The most common word in online hate speech is “Jew.”
That doesn’t surprise Brittan Heller, director of the Anti-Defamation League’s Silicon Valley Center for Technology and Society. “I find that anti-Semitism, or anti-Semitic language, is shorthand for lots of different kinds of bias and discrimination,” she said.
This information about hate speech comes from a new ADL report on the agency’s ongoing effort to use artificial intelligence and a concept known as “machine learning” to help stop the spread of online hate and anti-Semitism.
The idea is that if researchers can “teach” a program to find hate speech, that will help online platforms do something effective about it.
“The speed and the scale of the problem need new approaches,” Heller pointed out.
Working with UC Berkeley’s D-Lab, which uses data to study social sciences, the ADL has been analyzing online hate speech since last year in order to find a way to combat it.
It’s early in the process, but researchers have already found a number of interesting patterns in the analysis they did of 9,000 comments on internet message board Reddit.
One is that the top five words most strongly associated with online hate were Jew, white, hate, women and black. The researchers also found that hateful comments were longer and used more words in all caps.

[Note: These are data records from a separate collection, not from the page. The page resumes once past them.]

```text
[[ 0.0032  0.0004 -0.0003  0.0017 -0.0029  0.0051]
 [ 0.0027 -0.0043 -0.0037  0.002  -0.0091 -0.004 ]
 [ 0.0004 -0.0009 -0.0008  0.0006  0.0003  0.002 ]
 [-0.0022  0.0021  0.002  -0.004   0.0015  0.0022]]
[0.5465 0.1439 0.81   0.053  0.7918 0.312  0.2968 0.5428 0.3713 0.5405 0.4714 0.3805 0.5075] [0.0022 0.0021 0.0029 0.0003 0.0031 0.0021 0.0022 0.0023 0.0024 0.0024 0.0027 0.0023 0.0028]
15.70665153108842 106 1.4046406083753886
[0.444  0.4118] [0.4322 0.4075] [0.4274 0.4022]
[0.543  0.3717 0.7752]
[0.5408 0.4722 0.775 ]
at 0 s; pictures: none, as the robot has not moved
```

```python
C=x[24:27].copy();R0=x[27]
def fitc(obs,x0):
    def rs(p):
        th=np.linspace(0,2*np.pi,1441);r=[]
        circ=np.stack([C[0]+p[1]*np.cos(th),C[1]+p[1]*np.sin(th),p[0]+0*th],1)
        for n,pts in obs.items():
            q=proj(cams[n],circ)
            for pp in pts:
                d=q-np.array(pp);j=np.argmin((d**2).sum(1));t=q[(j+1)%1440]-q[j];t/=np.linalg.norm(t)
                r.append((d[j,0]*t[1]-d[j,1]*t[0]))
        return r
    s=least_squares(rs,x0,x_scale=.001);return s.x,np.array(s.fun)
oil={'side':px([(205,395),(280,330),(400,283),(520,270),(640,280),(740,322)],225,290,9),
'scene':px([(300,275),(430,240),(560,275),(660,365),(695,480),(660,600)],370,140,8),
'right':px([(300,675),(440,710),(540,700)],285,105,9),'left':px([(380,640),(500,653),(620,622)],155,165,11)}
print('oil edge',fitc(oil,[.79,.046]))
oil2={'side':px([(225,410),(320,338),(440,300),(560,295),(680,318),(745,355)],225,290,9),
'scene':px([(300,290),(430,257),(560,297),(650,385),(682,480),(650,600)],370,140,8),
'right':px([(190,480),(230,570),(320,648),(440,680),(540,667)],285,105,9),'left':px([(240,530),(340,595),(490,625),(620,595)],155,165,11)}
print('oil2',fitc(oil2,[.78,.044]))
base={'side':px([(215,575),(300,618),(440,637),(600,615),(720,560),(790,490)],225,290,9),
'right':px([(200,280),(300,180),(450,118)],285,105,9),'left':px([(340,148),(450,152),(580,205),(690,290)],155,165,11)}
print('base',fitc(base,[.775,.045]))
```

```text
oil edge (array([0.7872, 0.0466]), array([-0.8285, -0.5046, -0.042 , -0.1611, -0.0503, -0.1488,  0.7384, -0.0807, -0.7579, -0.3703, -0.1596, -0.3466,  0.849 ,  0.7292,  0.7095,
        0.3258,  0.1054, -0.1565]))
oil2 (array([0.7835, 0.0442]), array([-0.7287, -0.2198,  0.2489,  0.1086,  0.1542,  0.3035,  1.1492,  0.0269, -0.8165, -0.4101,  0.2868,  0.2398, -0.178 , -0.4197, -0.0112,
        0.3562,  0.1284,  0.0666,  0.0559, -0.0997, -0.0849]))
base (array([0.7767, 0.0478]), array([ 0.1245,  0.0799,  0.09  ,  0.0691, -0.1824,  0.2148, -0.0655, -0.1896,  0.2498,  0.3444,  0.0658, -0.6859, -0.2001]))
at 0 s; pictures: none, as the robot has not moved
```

To get these results, a team of researchers tagged comments as hateful or not, based on a third-party definition of what constitutes hate speech, then let the algorithms running the program learn from the hateful comments. Machine learning means a program learns to discern patterns from the input it’s given, rather than being “told.”
For the ADL project, the program “learned” not only the words people use in hateful comments, but how they use them. “There’s indications in grammar, syntax and the sentence structure,” Heller said.
The report also makes it clear that the ADL algorithms aren’t meant to “identify” hate speech exactly, but rather to flag comments that could be interpreted by a person in a targeted group as hateful.
“It seems like an academic distinction, but it’s not,” Heller said. “Tech companies don’t want to be the arbiter of what hate speech is.”
But, she said, tech companies do want to keep their customers happy. So showing them what makes users upset is a good idea.
The next steps for the project include refining the machine learning process to identify not only “hateful” or “not hateful” comments, but also categories of hateful comments, as well as improving accuracy. But even at this early stage, the results can help the ADL and tech companies better understand how online haters think, and how companies can deal with what Heller calls “broken attempts to communicate.”
“The results of the study give me a lot of hope,” Heller said.